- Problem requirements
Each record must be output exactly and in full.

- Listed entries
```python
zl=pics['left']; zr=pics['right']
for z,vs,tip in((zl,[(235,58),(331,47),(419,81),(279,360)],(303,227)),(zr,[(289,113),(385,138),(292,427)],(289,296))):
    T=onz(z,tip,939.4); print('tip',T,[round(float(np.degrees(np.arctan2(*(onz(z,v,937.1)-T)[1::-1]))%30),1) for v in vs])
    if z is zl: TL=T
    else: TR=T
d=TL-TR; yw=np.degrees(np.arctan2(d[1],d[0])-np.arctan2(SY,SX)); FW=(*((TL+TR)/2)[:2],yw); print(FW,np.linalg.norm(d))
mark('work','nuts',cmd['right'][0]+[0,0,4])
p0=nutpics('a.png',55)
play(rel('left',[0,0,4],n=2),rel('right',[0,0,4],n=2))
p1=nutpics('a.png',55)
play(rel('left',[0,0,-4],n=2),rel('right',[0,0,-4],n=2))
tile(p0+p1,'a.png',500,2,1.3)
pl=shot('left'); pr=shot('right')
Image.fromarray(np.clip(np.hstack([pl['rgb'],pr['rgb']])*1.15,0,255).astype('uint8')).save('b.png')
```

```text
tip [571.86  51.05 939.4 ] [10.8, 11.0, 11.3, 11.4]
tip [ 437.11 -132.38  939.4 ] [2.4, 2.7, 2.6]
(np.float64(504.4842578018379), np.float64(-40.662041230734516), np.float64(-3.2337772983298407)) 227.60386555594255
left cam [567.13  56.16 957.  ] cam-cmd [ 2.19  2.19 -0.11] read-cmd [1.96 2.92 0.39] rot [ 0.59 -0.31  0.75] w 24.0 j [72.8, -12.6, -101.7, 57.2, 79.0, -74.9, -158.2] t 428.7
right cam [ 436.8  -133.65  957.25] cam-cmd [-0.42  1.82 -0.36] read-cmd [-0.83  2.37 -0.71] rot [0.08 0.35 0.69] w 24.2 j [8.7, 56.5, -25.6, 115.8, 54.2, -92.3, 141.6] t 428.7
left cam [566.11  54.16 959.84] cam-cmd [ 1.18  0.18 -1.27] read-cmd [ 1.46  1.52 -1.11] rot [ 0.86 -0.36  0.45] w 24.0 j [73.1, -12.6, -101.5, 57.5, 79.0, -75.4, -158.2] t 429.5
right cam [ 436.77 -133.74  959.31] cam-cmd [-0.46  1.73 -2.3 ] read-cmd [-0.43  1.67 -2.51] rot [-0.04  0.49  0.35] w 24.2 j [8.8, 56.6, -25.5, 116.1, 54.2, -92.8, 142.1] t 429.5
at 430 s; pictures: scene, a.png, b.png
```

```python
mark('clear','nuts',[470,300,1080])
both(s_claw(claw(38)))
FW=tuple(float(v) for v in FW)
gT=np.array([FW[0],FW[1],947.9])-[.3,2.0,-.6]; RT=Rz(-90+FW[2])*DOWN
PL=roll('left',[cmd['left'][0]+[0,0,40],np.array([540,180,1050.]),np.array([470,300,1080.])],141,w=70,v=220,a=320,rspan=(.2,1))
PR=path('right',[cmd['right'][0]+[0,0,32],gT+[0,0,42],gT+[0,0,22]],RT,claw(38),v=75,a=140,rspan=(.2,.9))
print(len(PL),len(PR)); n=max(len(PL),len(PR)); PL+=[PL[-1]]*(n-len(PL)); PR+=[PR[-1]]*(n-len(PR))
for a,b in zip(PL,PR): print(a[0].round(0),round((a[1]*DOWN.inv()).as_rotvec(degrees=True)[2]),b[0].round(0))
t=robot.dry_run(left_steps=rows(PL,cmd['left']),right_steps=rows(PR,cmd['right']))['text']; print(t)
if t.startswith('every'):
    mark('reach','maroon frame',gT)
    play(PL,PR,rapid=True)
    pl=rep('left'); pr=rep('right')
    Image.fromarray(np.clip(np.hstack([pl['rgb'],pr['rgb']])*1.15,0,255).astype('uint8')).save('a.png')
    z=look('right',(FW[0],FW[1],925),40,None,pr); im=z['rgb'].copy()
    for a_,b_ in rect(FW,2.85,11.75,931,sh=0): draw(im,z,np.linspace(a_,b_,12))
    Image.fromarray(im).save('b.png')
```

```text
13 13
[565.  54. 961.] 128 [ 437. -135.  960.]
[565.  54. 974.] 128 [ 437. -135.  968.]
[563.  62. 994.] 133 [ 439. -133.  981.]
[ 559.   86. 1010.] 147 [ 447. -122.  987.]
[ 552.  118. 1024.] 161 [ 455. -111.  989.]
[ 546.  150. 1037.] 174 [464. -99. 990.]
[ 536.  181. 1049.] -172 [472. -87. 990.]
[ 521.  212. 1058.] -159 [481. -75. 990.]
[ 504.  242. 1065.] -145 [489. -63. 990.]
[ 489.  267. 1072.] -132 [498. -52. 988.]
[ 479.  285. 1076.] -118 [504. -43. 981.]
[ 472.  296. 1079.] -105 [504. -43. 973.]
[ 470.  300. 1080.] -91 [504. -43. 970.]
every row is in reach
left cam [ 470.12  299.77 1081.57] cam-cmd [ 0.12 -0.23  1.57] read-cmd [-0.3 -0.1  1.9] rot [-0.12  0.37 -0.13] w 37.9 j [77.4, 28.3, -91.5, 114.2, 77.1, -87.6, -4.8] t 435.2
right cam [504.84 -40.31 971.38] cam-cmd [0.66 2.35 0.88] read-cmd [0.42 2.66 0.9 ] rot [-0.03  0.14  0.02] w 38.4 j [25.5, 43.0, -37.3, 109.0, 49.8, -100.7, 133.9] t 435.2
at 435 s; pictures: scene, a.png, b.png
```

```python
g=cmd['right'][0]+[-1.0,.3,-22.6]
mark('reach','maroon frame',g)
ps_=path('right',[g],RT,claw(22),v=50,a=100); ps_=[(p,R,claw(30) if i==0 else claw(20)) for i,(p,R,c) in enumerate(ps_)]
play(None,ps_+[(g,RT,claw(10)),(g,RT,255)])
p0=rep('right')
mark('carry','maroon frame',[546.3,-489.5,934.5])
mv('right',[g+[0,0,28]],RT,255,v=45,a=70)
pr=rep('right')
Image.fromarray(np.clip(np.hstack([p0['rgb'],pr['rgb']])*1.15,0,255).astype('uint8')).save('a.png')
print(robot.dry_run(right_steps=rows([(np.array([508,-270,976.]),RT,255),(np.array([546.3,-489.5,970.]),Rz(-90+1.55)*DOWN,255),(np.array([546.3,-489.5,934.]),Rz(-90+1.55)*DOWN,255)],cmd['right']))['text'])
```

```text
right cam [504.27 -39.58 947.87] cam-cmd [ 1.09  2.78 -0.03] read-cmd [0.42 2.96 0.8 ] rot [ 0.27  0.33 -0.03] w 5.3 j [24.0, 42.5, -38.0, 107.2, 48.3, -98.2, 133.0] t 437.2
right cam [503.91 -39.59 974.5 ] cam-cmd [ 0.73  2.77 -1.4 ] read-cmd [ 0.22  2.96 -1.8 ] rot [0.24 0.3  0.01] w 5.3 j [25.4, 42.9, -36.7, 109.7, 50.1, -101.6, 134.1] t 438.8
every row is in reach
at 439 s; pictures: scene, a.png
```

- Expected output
```python
zl=pics['left']; zr=pics['right']
for z,vs,tip in((zl,[(235,58),(331,47),(419,81),(279,360)],(303,227)),(zr,[(289,113),(385,138),(292,427)],(289,296))):
    T=onz(z,tip,939.4); print('tip',T,[round(float(np.degrees(np.arctan2(*(onz(z,v,937.1)-T)[1::-1]))%30),1) for v in vs])
    if z is zl: TL=T
    else: TR=T
d=TL-TR; yw=np.degrees(np.arctan2(d[1],d[0])-np.arctan2(SY,SX)); FW=(*((TL+TR)/2)[:2],yw); print(FW,np.linalg.norm(d))
mark('work','nuts',cmd['right'][0]+[0,0,4])
p0=nutpics('a.png',55)
play(rel('left',[0,0,4],n=2),rel('right',[0,0,4],n=2))
p1=nutpics('a.png',55)
play(rel('left',[0,0,-4],n=2),rel('right',[0,0,-4],n=2))
tile(p0+p1,'a.png',500,2,1.3)
pl=shot('left'); pr=shot('right')
Image.fromarray(np.clip(np.hstack([pl['rgb'],pr['rgb']])*1.15,0,255).astype('uint8')).save('b.png')
```

```text
tip [571.86  51.05 939.4 ] [10.8, 11.0, 11.3, 11.4]
tip [ 437.11 -132.38  939.4 ] [2.4, 2.7, 2.6]
(np.float64(504.4842578018379), np.float64(-40.662041230734516), np.float64(-3.2337772983298407)) 227.60386555594255
left cam [567.13  56.16 957.  ] cam-cmd [ 2.19  2.19 -0.11] read-cmd [1.96 2.92 0.39] rot [ 0.59 -0.31  0.75] w 24.0 j [72.8, -12.6, -101.7, 57.2, 79.0, -74.9, -158.2] t 428.7
right cam [ 436.8  -133.65  957.25] cam-cmd [-0.42  1.82 -0.36] read-cmd [-0.83  2.37 -0.71] rot [0.08 0.35 0.69] w 24.2 j [8.7, 56.5, -25.6, 115.8, 54.2, -92.3, 141.6] t 428.7
left cam [566.11  54.16 959.84] cam-cmd [ 1.18  0.18 -1.27] read-cmd [ 1.46  1.52 -1.11] rot [ 0.86 -0.36  0.45] w 24.0 j [73.1, -12.6, -101.5, 57.5, 79.0, -75.4, -158.2] t 429.5
right cam [ 436.77 -133.74  959.31] cam-cmd [-0.46  1.73 -2.3 ] read-cmd [-0.43  1.67 -2.51] rot [-0.04  0.49  0.35] w 24.2 j [8.8, 56.6, -25.5, 116.1, 54.2, -92.8, 142.1] t 429.5
at 430 s; pictures: scene, a.png, b.png
```

```python
mark('clear','nuts',[470,300,1080])
both(s_claw(claw(38)))
FW=tuple(float(v) for v in FW)
gT=np.array([FW[0],FW[1],947.9])-[.3,2.0,-.6]; RT=Rz(-90+FW[2])*DOWN
PL=roll('left',[cmd['left'][0]+[0,0,40],np.array([540,180,1050.]),np.array([470,300,1080.])],141,w=70,v=220,a=320,rspan=(.2,1))
PR=path('right',[cmd['right'][0]+[0,0,32],gT+[0,0,42],gT+[0,0,22]],RT,claw(38),v=75,a=140,rspan=(.2,.9))
print(len(PL),len(PR)); n=max(len(PL),len(PR)); PL+=[PL[-1]]*(n-len(PL)); PR+=[PR[-1]]*(n-len(PR))
for a,b in zip(PL,PR): print(a[0].round(0),round((a[1]*DOWN.inv()).as_rotvec(degrees=True)[2]),b[0].round(0))
t=robot.dry_run(left_steps=rows(PL,cmd['left']),right_steps=rows(PR,cmd['right']))['text']; print(t)
if t.startswith('every'):
    mark('reach','maroon frame',gT)
    play(PL,PR,rapid=True)
    pl=rep('left'); pr=rep('right')
    Image.fromarray(np.clip(np.hstack([pl['rgb'],pr['rgb']])*1.15,0,255).astype('uint8')).save('a.png')
    z=look('right',(FW[0],FW[1],925),40,None,pr); im=z['rgb'].copy()
    for a_,b_ in rect(FW,2.85,11.75,931,sh=0): draw(im,z,np.linspace(a_,b_,12))
    Image.fromarray(im).save('b.png')
```

```text
13 13
[565.  54. 961.] 128 [ 437. -135.  960.]
[565.  54. 974.] 128 [ 437. -135.  968.]
[563.  62. 994.] 133 [ 439. -133.  981.]
[ 559.   86. 1010.] 147 [ 447. -122.  987.]
[ 552.  118. 1024.] 161 [ 455. -111.  989.]
[ 546.  150. 1037.] 174 [464. -99. 990.]
[ 536.  181. 1049.] -172 [472. -87. 990.]
[ 521.  212. 1058.] -159 [481. -75. 990.]
[ 504.  242. 1065.] -145 [489. -63. 990.]
[ 489.  267. 1072.] -132 [498. -52. 988.]
[ 479.  285. 1076.] -118 [504. -43. 981.]
[ 472.  296. 1079.] -105 [504. -43. 973.]
[ 470.  300. 1080.] -91 [504. -43. 970.]
every row is in reach
left cam [ 470.12  299.77 1081.57] cam-cmd [ 0.12 -0.23  1.57] read-cmd [-0.3 -0.1  1.9] rot [-0.12  0.37 -0.13] w 37.9 j [77.4, 28.3, -91.5, 114.2, 77.1, -87.6, -4.8] t 435.2
right cam [504.84 -40.31 971.38] cam-cmd [0.66 2.35 0.88] read-cmd [0.42 2.66 0.9 ] rot [-0.03  0.14  0.02] w 38.4 j [25.5, 43.0, -37.3, 109.0, 49.8, -100.7, 133.9] t 435.2
at 435 s; pictures: scene, a.png, b.png
```

```python
g=cmd['right'][0]+[-1.0,.3,-22.6]
mark('reach','maroon frame',g)
ps_=path('right',[g],RT,claw(22),v=50,a=100); ps_=[(p,R,claw(30) if i==0 else claw(20)) for i,(p,R,c) in enumerate(ps_)]
play(None,ps_+[(g,RT,claw(10)),(g,RT,255)])
p0=rep('right')
mark('carry','maroon frame',[546.3,-489.5,934.5])
mv('right',[g+[0,0,28]],RT,255,v=45,a=70)
pr=rep('right')
Image.fromarray(np.clip(np.hstack([p0['rgb'],pr['rgb']])*1.15,0,255).astype('uint8')).save('a.png')
print(robot.dry_run(right_steps=rows([(np.array([508,-270,976.]),RT,255),(np.array([546.3,-489.5,970.]),Rz(-90+1.55)*DOWN,255),(np.array([546.3,-489.5,934.]),Rz(-90+1.55)*DOWN,255)],cmd['right']))['text'])
```

```text
right cam [504.27 -39.58 947.87] cam-cmd [ 1.09  2.78 -0.03] read-cmd [0.42 2.96 0.8 ] rot [ 0.27  0.33 -0.03] w 5.3 j [24.0, 42.5, -38.0, 107.2, 48.3, -98.2, 133.0] t 437.2
right cam [503.91 -39.59 974.5 ] cam-cmd [ 0.73  2.77 -1.4 ] read-cmd [ 0.22  2.96 -1.8 ] rot [0.24 0.3  0.01] w 5.3 j [25.4, 42.9, -36.7, 109.7, 50.1, -101.6, 134.1] t 438.8
every row is in reach
at 439 s; pictures: scene, a.png
```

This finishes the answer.